= SPEAK (test) =

Standardized test measuring proficiency in spoken English

The Speaking Proficiency English Assessment Kit (SPEAK) is a test developed by the Educational Testing Service (ETS) to measure a non-native speaker's proficiency in spoken English. It is usually taken as a professional certification, especially by graduate teaching assistants and medical professionals in the American college and university system for communication with their students and patients, respectively. It is very similar to the Test of Spoken English (TSE), and is in fact a form of the TSE developed for institutions by using retired forms of the TSE.

The SPEAK has been routinely criticized for not accurately testing how a speaker will perform in the real world, in part because it is administered through the individual speaking into a recording device rather than to a person, and for using native-speaker norms to judge non-native speakers. In fact, independent audits of the SPEAK conducted in 2012 on some of the few institutions found to still administer this test revealed that the assessment standards provided by ETS were not even being used by the assessors. In fact, in some cases, the assessors of the test were not trained in any way to conduct the assessments, and were found to be assigning arbitrary grades to the candidates. Some of the raters audited were found to themselves have limited functional spoken grammar.

The SPEAK is no longer supported by the ETS, and it is not offered at most academic institutions, but some still recognize it for enrollment in certain degree programs where the proficiency of an individual's spoken English is deemed to be the priority. However, academic institutions and other agencies that would recognize this test as a valid assessment of an individual's capabilities in spoken English should be aware that this test highly susceptible to fraud.
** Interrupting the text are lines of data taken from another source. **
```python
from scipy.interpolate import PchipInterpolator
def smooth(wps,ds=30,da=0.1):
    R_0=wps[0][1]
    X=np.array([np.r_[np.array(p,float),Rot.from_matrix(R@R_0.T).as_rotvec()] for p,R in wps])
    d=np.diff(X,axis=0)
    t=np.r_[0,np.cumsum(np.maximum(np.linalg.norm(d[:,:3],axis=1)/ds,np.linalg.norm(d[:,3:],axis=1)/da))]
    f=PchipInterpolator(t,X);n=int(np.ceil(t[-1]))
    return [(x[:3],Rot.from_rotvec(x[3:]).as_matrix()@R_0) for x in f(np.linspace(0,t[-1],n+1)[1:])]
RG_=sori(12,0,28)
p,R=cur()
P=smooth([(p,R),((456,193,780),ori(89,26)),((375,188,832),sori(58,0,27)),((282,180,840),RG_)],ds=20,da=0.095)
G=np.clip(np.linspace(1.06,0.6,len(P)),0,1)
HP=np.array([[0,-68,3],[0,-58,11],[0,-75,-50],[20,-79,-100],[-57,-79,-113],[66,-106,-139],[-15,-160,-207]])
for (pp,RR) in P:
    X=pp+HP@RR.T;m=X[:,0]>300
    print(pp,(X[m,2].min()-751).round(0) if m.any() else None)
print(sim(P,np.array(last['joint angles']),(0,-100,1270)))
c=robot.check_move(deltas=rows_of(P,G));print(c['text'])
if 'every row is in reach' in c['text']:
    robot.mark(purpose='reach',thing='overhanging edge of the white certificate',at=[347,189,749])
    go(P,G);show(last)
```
Versions of the test that may still be in use by academic institutions administering this test are compromised, and it is highly likely that people with results from this test have had the opportunity to take exactly the same test multiple times.

The ETS developed the four skills (listening, reading, speaking and writing) TOEFL iBT test. The Speaking section of the TOEFL is not available separately from the other sections, but institutions wishing to test speaking skills only may want to use the TOEIC ( of English for International Communication) Speaking Test, also developed by the ETS and available as a stand-alone assessment.